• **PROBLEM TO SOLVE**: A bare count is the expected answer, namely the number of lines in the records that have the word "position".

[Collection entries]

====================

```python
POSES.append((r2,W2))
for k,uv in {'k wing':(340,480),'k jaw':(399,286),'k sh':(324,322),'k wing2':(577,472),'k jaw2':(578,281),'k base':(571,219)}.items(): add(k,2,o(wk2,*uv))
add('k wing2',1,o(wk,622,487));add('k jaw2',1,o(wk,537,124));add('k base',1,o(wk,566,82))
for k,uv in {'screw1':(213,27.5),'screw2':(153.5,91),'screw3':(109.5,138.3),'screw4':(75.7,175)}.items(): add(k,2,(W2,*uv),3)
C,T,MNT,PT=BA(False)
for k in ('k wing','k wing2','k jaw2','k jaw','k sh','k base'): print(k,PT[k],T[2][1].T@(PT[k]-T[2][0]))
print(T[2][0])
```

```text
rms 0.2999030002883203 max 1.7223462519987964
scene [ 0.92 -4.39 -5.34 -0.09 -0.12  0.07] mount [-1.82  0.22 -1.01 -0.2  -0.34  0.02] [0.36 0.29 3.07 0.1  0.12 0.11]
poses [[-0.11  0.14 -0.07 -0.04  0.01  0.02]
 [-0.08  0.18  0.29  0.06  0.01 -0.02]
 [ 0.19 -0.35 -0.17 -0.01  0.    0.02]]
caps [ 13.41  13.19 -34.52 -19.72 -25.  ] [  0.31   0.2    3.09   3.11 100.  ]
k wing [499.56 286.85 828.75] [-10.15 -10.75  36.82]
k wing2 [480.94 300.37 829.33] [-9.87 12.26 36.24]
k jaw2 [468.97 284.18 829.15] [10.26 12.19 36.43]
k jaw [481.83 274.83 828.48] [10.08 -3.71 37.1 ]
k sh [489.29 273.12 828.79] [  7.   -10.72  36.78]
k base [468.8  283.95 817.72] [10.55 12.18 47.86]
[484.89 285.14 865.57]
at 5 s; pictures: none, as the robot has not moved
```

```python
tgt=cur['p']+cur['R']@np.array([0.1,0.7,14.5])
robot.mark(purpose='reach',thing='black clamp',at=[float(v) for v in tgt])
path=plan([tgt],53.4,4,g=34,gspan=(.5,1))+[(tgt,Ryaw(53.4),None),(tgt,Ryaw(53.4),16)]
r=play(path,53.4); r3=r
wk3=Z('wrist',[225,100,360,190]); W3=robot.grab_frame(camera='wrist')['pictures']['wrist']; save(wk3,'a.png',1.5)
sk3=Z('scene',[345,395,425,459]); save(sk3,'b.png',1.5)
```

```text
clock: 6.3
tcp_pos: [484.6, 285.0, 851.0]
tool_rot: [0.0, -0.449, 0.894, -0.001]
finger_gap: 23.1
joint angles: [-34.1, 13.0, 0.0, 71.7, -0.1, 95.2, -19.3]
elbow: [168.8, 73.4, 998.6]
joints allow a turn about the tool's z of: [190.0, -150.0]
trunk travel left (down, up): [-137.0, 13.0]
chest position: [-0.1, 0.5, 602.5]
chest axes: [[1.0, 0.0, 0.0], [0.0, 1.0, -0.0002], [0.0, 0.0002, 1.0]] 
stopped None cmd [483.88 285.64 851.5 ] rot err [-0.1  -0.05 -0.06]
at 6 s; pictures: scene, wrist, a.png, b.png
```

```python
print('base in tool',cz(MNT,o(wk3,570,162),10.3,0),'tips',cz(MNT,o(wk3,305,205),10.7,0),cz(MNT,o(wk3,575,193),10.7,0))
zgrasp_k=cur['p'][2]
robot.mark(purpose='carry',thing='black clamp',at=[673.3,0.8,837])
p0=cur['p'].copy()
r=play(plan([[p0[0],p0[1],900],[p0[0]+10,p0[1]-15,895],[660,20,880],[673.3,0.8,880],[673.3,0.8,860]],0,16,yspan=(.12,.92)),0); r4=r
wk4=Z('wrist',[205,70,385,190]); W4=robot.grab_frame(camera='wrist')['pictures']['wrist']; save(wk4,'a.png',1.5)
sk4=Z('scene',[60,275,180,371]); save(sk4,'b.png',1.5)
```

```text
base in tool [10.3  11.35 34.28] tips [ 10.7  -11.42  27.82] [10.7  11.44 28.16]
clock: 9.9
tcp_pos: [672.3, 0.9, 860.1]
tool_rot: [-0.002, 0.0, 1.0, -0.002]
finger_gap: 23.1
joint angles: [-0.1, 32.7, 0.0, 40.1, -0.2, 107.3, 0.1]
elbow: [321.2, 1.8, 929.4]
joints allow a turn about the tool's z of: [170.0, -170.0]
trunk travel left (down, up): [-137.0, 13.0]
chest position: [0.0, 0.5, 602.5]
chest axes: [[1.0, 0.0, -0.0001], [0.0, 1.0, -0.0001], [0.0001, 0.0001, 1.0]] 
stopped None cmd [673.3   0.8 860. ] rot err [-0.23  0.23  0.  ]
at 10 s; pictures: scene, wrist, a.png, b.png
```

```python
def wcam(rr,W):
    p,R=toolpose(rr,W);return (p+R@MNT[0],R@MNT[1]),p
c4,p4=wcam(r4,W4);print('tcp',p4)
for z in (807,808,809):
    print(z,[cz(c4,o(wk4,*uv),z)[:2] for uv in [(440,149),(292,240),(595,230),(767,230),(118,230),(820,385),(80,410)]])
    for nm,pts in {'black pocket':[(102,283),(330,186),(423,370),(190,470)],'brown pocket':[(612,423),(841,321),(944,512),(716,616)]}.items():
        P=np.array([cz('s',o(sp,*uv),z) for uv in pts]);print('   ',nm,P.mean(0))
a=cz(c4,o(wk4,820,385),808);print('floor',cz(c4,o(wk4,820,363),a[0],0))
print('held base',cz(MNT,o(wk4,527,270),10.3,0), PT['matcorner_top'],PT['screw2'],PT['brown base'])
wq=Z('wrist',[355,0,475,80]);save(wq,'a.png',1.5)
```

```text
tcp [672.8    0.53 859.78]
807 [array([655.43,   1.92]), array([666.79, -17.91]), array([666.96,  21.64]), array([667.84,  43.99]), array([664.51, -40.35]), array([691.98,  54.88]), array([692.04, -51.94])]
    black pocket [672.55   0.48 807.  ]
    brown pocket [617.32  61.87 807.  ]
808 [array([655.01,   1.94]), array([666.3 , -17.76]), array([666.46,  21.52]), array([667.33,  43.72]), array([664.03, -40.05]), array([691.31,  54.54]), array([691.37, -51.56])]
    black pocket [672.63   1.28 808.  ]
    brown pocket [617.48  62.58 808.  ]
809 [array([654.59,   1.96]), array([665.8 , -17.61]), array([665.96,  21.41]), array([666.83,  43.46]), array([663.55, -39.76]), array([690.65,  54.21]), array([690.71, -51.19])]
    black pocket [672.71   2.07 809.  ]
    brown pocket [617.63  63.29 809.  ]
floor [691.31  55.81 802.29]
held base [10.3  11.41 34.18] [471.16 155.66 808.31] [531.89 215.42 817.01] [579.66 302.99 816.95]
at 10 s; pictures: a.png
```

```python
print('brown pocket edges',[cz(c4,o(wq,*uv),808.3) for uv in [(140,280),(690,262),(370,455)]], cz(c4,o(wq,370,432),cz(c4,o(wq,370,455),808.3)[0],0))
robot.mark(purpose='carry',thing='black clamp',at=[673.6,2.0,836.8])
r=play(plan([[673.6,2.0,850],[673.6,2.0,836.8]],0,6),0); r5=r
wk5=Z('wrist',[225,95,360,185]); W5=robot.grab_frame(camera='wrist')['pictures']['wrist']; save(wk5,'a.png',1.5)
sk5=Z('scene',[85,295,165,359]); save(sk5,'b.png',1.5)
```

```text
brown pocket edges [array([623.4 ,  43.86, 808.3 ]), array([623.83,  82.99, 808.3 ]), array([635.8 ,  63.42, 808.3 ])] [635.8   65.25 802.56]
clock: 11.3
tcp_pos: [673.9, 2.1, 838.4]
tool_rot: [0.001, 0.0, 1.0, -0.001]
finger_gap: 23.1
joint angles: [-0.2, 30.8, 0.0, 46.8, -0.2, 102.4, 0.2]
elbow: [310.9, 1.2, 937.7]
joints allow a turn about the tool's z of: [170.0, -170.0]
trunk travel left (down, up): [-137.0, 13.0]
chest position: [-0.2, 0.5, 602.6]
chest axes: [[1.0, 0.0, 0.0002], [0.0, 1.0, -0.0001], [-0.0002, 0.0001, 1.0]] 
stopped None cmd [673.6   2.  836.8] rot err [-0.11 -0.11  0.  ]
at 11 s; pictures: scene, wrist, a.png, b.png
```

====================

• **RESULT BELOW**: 3